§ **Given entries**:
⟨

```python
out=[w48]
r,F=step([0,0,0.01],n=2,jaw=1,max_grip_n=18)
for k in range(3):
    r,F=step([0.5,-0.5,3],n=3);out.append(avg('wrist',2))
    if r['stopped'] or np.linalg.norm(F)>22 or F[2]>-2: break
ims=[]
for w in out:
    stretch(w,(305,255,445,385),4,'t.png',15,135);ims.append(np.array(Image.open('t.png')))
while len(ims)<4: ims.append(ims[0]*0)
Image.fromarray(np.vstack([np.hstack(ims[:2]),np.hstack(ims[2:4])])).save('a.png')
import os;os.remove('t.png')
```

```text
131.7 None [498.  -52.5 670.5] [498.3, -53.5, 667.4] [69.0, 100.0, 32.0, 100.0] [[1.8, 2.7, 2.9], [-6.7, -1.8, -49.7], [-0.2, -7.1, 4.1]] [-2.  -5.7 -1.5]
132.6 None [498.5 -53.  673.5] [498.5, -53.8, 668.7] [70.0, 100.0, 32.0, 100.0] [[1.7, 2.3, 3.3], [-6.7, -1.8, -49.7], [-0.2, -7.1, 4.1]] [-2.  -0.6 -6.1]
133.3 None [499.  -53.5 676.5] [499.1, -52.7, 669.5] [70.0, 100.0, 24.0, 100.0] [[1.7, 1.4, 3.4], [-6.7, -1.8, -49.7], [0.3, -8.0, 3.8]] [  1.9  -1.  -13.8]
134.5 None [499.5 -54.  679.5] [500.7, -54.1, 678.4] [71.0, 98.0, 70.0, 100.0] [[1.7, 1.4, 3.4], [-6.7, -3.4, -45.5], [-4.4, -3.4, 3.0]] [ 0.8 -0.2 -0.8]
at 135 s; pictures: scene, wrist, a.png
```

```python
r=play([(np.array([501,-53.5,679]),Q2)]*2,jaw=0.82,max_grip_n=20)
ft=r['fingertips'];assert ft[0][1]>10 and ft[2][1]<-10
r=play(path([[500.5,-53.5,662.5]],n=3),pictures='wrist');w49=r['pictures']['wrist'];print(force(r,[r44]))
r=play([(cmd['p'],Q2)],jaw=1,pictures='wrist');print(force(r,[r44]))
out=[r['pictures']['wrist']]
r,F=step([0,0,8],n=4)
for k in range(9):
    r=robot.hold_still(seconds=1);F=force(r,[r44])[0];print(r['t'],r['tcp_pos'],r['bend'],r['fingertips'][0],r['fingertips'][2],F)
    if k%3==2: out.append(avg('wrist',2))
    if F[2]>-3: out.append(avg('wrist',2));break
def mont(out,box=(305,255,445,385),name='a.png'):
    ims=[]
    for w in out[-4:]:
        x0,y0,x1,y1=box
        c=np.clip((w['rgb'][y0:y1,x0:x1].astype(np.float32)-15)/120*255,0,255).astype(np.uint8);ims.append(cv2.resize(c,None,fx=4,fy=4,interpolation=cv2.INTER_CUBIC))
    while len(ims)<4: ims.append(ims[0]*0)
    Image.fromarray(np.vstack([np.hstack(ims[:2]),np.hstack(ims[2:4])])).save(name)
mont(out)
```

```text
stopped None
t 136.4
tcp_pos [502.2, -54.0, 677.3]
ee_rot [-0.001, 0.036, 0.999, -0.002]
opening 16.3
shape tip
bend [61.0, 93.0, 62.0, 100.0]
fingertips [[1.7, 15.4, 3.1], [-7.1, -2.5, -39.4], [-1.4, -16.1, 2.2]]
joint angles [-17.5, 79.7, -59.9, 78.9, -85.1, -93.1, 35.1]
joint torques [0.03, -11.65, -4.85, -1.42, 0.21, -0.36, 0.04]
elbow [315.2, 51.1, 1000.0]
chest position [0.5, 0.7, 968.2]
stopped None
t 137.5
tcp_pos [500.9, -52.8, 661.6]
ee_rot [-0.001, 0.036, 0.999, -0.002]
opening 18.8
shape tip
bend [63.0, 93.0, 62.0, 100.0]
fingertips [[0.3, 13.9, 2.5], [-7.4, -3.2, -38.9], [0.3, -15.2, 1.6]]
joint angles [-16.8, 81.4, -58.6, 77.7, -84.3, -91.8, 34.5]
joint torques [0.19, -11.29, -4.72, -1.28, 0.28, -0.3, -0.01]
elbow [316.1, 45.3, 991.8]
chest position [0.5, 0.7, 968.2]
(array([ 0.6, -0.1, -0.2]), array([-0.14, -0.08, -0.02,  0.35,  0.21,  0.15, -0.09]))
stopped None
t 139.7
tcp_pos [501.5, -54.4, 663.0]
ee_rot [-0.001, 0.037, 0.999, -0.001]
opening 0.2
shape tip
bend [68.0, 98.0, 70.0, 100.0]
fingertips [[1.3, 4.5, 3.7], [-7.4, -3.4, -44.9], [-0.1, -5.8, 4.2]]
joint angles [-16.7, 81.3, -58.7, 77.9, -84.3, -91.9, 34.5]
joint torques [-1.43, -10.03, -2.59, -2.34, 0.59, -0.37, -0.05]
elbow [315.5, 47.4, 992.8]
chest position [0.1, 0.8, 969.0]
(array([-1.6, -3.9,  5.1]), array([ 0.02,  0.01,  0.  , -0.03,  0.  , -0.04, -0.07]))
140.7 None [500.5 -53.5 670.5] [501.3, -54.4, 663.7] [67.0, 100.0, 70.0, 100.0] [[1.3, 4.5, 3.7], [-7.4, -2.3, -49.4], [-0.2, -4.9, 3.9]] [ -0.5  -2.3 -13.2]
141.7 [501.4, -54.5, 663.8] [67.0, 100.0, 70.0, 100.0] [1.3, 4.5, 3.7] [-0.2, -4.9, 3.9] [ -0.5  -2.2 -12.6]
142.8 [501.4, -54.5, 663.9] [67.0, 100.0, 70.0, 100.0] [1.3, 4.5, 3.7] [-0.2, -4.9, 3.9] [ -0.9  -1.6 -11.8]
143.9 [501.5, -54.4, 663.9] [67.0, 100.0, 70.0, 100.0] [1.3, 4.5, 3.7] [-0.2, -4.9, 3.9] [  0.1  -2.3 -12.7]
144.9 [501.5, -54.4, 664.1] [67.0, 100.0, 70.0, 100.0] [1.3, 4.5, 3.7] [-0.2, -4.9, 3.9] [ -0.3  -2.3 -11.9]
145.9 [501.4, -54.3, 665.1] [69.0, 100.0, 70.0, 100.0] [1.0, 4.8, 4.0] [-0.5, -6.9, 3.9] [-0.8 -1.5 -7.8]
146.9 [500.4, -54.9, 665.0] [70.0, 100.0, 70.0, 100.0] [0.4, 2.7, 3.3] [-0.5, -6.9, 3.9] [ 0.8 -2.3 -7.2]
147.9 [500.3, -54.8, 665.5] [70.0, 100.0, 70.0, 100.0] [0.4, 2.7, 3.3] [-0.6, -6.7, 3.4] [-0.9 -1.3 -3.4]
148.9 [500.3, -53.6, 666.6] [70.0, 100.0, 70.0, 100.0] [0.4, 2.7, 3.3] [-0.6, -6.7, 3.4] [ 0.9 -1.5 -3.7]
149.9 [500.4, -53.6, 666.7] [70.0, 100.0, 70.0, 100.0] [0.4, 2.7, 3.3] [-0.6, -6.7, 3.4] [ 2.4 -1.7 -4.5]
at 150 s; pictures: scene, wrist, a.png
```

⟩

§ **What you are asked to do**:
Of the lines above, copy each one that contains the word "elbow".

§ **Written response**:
elbow [315.2, 51.1, 1000.0]
elbow [316.1, 45.3, 991.8]
elbow [315.5, 47.4, 992.8]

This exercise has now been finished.